Transition is not simply the surgery and is not a simple process. To start, a patient must begin counseling sessions and undergo testing to be diagnosed as having “gender identity disorder.” Once that is official, hormone therapy begins. Taking female hormones encourages breast development, widens hips, inhibits facial hair growth and raises vocal pitch.
According to GLAAD, gender identity is a person’s internal sense of being male or female. For transgender people, their birth-assigned sex and their gender identity do not match. GLAAD deems gender identity disorder as an offensive diagnosis. However, at this time, it is a necessary diagnosis for transgender people to proceed with transition.

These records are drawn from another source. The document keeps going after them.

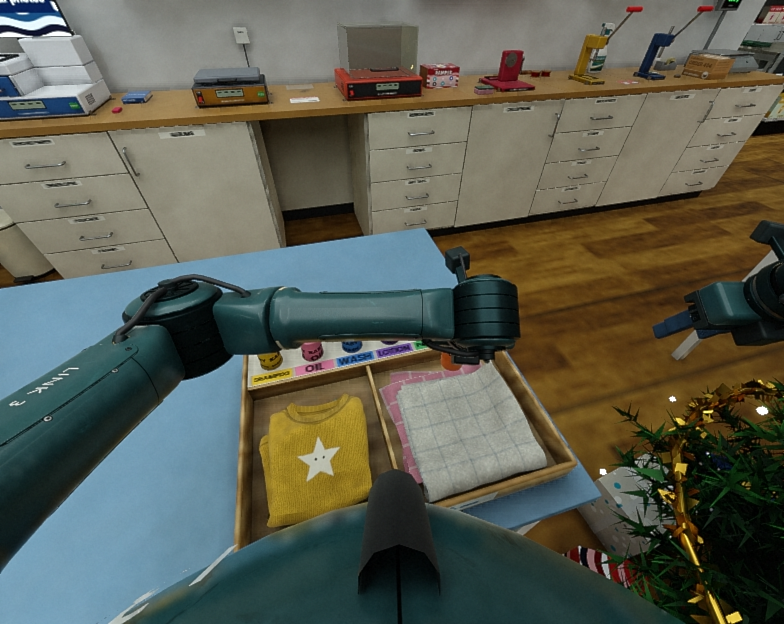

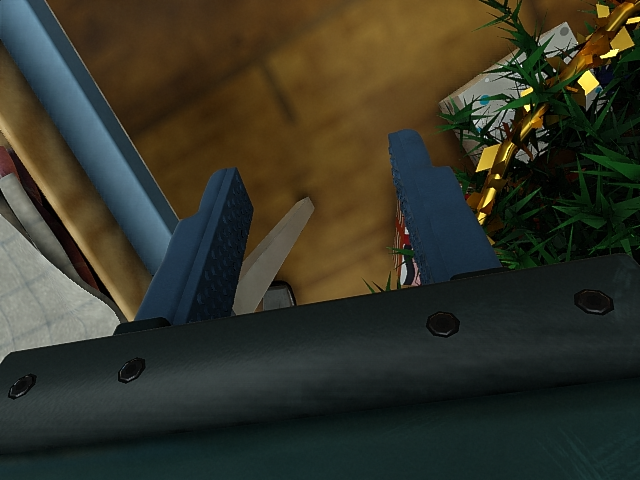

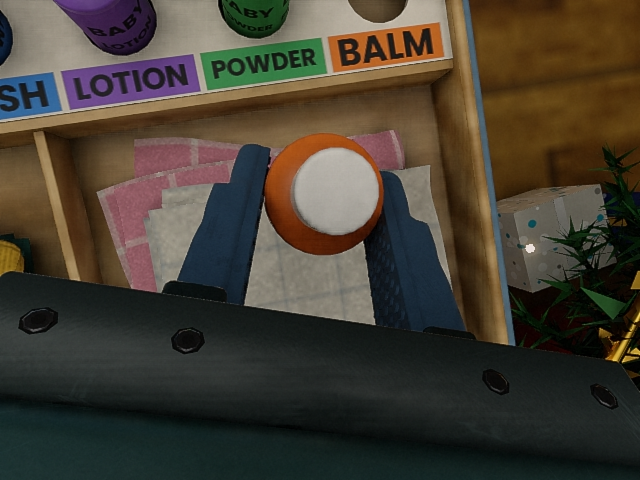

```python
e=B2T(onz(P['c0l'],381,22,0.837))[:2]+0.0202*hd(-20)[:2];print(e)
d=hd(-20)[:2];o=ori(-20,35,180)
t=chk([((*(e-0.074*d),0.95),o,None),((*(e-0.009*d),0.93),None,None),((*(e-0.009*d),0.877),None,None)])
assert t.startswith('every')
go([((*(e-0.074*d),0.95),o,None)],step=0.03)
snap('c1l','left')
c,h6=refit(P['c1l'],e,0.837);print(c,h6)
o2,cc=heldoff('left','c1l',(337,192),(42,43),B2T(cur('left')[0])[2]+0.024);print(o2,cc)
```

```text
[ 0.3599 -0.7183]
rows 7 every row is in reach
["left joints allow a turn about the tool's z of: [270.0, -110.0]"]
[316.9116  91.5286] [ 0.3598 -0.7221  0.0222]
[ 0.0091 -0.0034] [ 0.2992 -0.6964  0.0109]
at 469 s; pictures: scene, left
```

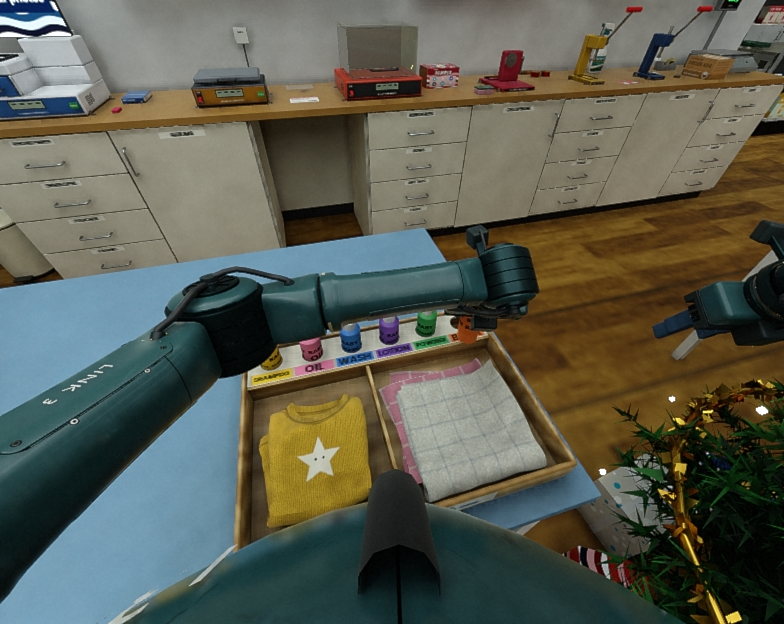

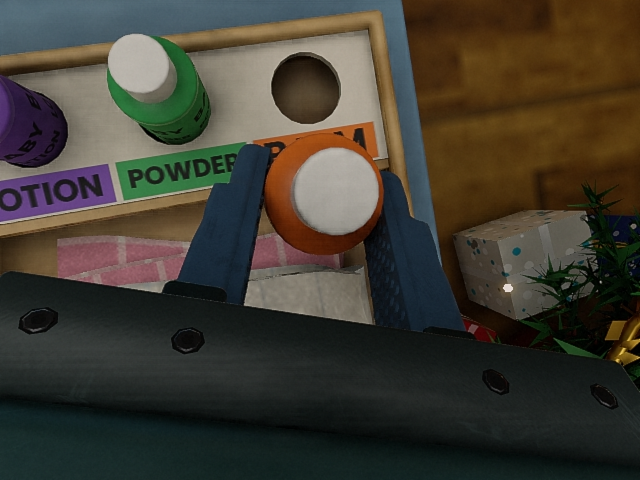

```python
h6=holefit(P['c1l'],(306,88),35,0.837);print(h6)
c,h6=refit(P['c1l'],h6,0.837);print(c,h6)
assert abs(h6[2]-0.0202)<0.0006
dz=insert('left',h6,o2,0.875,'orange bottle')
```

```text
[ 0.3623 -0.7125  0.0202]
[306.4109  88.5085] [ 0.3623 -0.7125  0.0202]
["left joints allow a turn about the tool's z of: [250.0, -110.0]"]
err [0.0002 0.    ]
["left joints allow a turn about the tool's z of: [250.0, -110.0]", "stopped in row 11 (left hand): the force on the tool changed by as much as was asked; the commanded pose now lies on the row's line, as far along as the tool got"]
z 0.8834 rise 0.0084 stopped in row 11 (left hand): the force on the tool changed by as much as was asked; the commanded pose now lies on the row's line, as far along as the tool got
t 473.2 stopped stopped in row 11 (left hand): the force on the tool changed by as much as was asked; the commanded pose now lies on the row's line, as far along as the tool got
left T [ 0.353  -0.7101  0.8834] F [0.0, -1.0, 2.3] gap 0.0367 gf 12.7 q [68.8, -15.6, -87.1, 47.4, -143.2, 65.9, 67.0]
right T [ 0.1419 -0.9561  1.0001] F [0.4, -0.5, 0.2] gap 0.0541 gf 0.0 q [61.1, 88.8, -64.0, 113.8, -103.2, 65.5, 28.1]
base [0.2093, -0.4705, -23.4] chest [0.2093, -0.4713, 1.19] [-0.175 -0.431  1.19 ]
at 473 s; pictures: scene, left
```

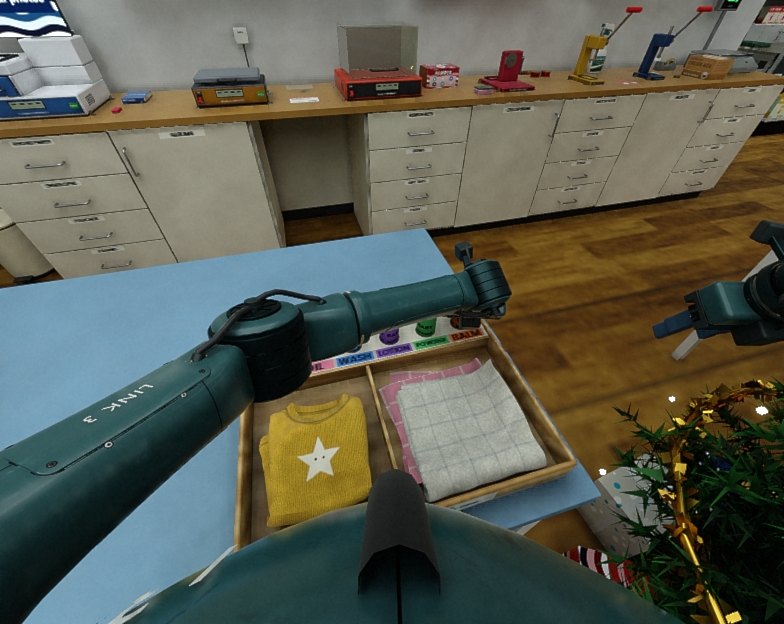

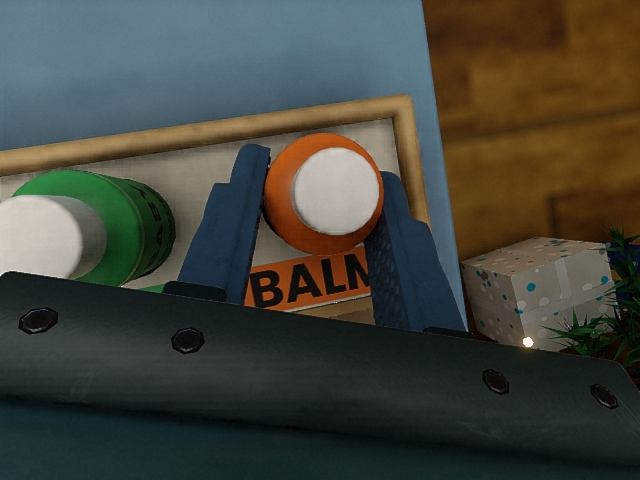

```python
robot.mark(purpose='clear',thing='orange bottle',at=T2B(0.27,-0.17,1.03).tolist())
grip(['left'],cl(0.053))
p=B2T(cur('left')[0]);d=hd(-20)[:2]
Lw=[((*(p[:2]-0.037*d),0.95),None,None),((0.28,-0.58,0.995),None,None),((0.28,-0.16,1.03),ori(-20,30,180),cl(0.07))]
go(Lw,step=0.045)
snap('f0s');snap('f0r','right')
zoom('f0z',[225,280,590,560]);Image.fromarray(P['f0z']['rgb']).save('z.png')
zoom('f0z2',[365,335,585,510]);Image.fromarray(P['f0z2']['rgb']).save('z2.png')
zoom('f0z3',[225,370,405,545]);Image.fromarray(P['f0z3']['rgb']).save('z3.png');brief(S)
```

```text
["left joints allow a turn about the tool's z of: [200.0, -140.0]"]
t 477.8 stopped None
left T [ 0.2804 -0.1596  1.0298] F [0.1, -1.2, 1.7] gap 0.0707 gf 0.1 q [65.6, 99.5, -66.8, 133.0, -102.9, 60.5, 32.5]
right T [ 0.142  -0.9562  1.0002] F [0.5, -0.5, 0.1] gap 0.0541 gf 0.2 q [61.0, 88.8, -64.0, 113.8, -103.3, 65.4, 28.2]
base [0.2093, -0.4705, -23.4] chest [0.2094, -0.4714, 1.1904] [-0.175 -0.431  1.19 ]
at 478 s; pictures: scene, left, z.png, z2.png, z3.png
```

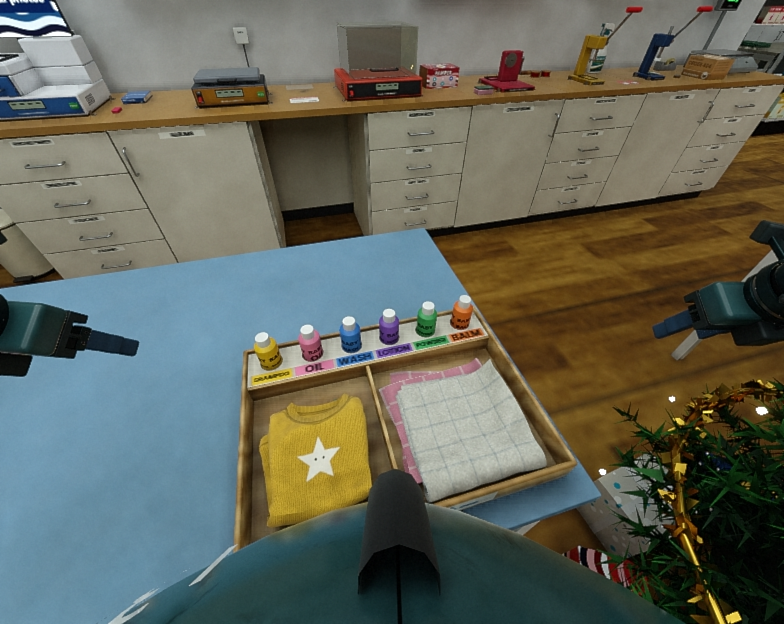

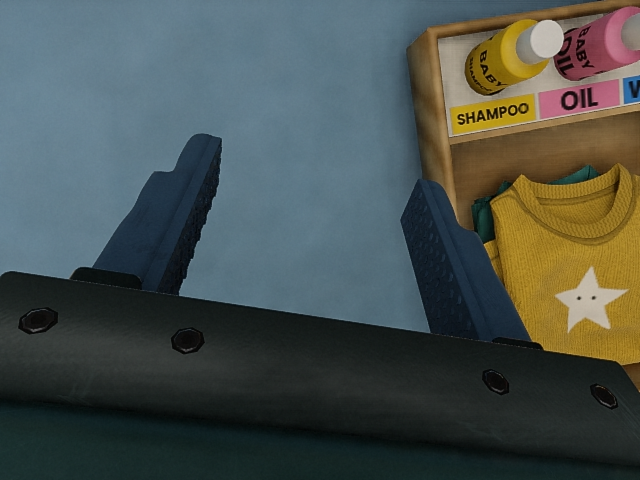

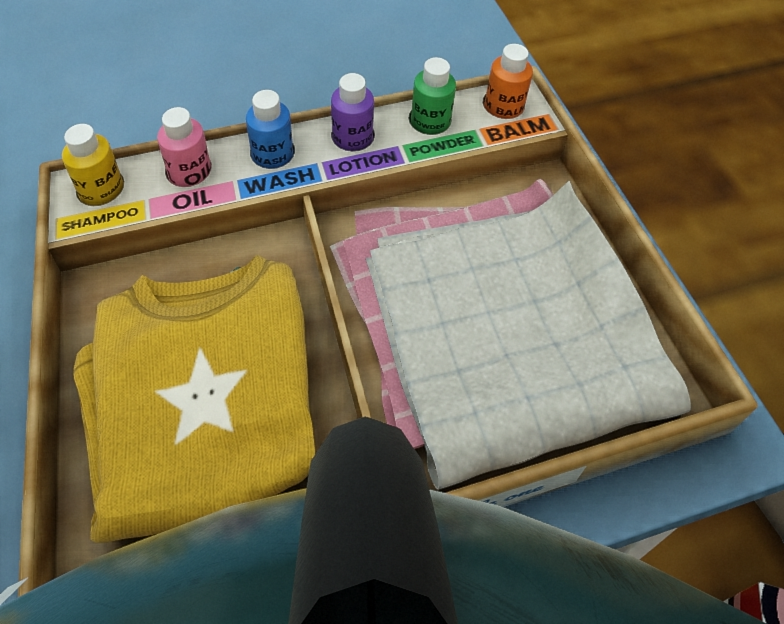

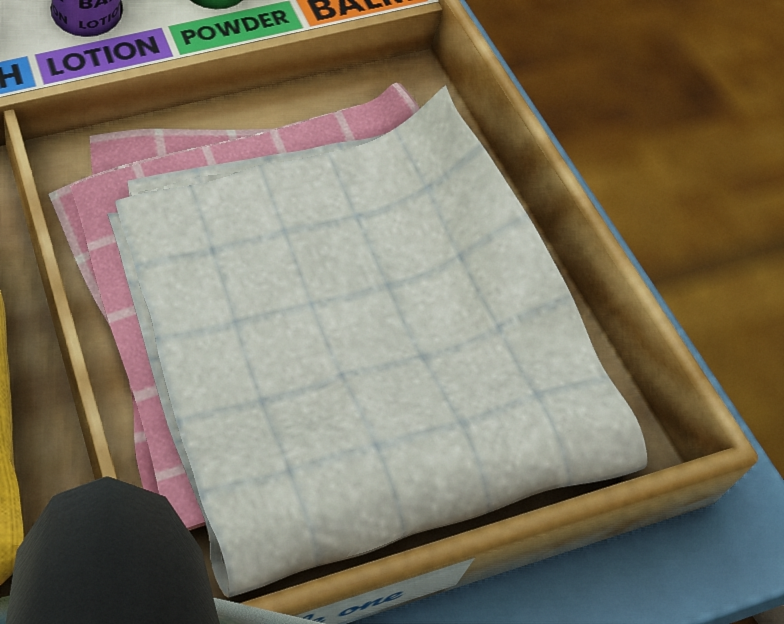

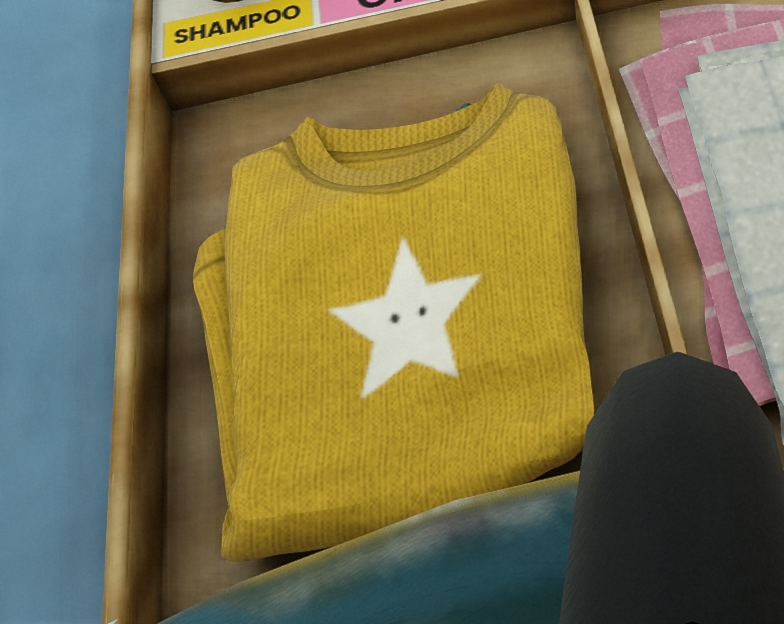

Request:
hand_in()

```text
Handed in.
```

Phelps saw a VA therapist for three months. Through a three-hour test, other disorders such as bi-polar and depression needed to be ruled out.
The VA covers therapy and medications and will cover aftercare once Phelps has the surgery, but the VA will not cover the reassignment surgery. Phelps believes that will soon change.
“In the last few years, the VA changed so it would cover the therapy and the diagnosis,” Phelps said. “There’s so many in the VA system I wouldn’t be surprised if in the next few years they’ll have to cover the operation, too.”
The cost for a male to female surgery ranges between $7,000 and $24,000. A female to male reassignment surgery can cost more than $50,000.
Phelps said there are more people in her age group that are going through transition since it’s become more acceptable to be openly gay or lesbian. She knows of at least six people in northern Minnesota that are at some stage in the process. At the present time, Phelps considers herself approximately 40 to 50 percent through the transition.
Phelps doesn’t hide who she is in public, not even at work. She is a test driver for Roush Industries in Bemidji and is a recent hire at Anderson Fabrics in Blackduck.
Minnesota was the first of 17 states to enact a law prohibiting discrimination based on gender identity in employment, housing and public accommodations. Rhode Island, New Mexico, California, Maine, Illinois, Hawaii, Washington, New Jersey, Vermont, Oregon, Iowa, Colorado, Nevada, Connecticut, Massachusetts and Delaware followed suit.
Although she finds Bemidji to be a welcoming community, Phelps has heard some snide comments but hasn’t endured any threats of violence. She said she understands that some people are ignorant because they’ve grown up sheltered.
“I’m not doing this for attention,” Phelps said. “Although, it has brought attention.”
One of the greatest misconceptions that Phelps wants to correct is that most people think transgender people are gay or sex freaks. She said that’s not the case at all, that being transgender is a person’s state of mind.
“We’re just another person like anyone else,” Phelps said. “Don’t treat us special. Just treat us with respect.”